Caldaie a gas: eccezioni per situazioni specifiche

La Commissione europea sta attualmente esaminando la possibilità di introdurre “eccezioni” ai nuovi limiti. Queste eccezioni verrebbero applicate in situazioni in cui risulta “difficile e/o molto costoso” trovare alternative al metano per il riscaldamento. Ciò potrebbe riguardare contesti particolari in cui la sostituzione delle caldaie a gas autonomi non è praticabile. L’intervento della commissaria europea per l’Energia Kadri Simson sulla risposta a interrogazione del Parlamento europeo lascia immaginare nuovi scenari: “la commissione sta valutando possibili eccesioni sulle caldaie a gas perchè potrebbero esserci situazioni specifiche nelle quali installatre alternative alla caldaia sgas potrebbe essre difficile o molto costoso”.

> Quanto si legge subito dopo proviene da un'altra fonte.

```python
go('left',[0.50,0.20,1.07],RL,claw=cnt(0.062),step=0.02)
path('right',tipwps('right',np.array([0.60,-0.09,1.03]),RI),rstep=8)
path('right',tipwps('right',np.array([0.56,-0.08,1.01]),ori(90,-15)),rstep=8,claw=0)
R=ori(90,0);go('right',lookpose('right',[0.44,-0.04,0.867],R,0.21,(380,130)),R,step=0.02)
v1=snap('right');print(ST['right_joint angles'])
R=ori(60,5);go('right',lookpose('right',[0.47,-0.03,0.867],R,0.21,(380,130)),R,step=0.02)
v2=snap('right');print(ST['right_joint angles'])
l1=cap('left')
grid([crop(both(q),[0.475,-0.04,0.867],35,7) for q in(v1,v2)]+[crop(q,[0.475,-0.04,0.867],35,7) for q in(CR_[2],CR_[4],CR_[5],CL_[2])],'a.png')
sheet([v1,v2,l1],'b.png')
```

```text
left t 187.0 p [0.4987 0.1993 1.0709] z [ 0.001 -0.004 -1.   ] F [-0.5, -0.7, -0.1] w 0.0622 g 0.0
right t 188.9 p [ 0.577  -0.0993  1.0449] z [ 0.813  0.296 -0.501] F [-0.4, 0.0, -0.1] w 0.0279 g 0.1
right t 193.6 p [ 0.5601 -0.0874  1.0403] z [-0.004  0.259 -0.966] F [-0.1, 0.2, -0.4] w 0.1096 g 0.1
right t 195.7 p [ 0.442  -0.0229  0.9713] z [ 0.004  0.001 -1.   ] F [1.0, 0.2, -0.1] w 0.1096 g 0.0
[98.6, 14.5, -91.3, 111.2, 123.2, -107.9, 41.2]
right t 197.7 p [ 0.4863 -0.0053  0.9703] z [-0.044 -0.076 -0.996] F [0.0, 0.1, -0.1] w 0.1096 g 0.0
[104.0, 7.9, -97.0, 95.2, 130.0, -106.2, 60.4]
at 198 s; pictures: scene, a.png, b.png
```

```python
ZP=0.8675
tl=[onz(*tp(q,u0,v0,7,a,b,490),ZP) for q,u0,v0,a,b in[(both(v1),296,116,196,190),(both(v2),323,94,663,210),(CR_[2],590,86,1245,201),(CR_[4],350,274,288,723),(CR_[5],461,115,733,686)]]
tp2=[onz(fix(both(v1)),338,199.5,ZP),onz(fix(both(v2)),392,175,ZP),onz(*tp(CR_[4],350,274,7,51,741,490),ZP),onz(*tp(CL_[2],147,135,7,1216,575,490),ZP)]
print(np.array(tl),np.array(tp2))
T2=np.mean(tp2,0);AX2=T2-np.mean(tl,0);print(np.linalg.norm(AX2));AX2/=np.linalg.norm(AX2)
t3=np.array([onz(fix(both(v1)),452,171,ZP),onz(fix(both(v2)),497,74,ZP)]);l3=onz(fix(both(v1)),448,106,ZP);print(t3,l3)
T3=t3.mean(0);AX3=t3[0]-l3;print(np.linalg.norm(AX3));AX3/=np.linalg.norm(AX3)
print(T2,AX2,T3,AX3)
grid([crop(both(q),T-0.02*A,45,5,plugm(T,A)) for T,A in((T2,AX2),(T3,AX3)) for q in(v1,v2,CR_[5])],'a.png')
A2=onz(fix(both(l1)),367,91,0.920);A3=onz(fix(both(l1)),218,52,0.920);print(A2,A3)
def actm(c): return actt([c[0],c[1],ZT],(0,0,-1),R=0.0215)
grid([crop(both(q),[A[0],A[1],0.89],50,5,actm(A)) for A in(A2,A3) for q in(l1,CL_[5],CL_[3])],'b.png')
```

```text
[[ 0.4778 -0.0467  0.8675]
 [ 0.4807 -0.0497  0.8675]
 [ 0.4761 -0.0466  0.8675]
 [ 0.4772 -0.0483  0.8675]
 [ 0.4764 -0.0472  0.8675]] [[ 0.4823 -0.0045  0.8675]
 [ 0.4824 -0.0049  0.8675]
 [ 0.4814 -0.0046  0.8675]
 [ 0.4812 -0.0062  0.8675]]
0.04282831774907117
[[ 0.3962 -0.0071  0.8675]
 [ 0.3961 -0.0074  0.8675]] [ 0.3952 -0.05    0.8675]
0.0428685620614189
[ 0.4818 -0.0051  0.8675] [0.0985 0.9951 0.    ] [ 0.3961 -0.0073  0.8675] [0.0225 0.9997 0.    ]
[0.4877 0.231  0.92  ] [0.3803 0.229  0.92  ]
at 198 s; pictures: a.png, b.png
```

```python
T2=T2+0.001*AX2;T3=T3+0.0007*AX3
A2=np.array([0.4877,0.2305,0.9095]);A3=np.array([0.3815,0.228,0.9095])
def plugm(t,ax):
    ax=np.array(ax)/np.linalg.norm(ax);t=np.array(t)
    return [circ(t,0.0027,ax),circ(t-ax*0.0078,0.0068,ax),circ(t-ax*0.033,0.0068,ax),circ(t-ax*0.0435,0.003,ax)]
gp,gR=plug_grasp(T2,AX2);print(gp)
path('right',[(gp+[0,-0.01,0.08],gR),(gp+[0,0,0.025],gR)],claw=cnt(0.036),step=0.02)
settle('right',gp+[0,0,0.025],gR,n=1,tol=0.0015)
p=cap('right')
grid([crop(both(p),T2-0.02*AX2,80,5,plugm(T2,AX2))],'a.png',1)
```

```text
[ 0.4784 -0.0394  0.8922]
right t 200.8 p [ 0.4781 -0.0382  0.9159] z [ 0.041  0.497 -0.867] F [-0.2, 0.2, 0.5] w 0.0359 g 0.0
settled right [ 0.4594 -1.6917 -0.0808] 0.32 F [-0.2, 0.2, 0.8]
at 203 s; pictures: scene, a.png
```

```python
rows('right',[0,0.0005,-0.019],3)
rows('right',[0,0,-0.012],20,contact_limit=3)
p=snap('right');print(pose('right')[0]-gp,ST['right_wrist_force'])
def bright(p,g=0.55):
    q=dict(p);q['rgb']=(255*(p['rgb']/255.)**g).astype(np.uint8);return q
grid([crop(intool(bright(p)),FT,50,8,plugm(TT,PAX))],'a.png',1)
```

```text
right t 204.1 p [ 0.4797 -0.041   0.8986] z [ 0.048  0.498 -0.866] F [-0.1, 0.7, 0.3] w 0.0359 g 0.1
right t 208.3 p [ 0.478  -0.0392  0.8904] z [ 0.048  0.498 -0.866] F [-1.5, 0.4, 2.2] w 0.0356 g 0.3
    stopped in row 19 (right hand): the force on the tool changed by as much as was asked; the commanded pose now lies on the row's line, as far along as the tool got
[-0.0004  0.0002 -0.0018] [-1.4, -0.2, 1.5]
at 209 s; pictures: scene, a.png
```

Sostegno alle pompe di calore

La priorità dei nuovi standard sembra essere data alle pompe di calore elettriche. Questa tecnologia, sebbene più costosa, è considerata una soluzione energetica più sostenibile nel lungo termine. Di conseguenza, la Commissione sta lavorando a un piano di sostegno per le pompe di calore, che verrà pubblicato entro la fine dell’anno. Questo piano potrebbe incentivare l’adozione di pompe di calore elettriche come alternativa alle caldaie a gas.

Impatto sugli immobili e rassicurazioni

Uno dei timori espressi riguardo a questi cambiamenti riguarda l’effetto che potrebbero avere sui prezzi degli immobili. Tuttavia, la Commissione europea ha rassicurato che non ci sono evidenze che le nuove regole influiranno in modo significativo sui valori immobiliari. Allo stesso tempo, è riconosciuta la necessità di affiancare la transizione alle pompe di calore con strumenti finanziari, inclusi i fondi dell’Unione Europea e i piani nazionali per il clima.

L’Unione Europea sta intensificando i suoi sforzi per promuovere l’efficienza energetica e la sostenibilità ambientale. Il divieto proposto sull’installazione di nuove caldaie a gas autonome a partire dal 2029 è parte di questa strategia.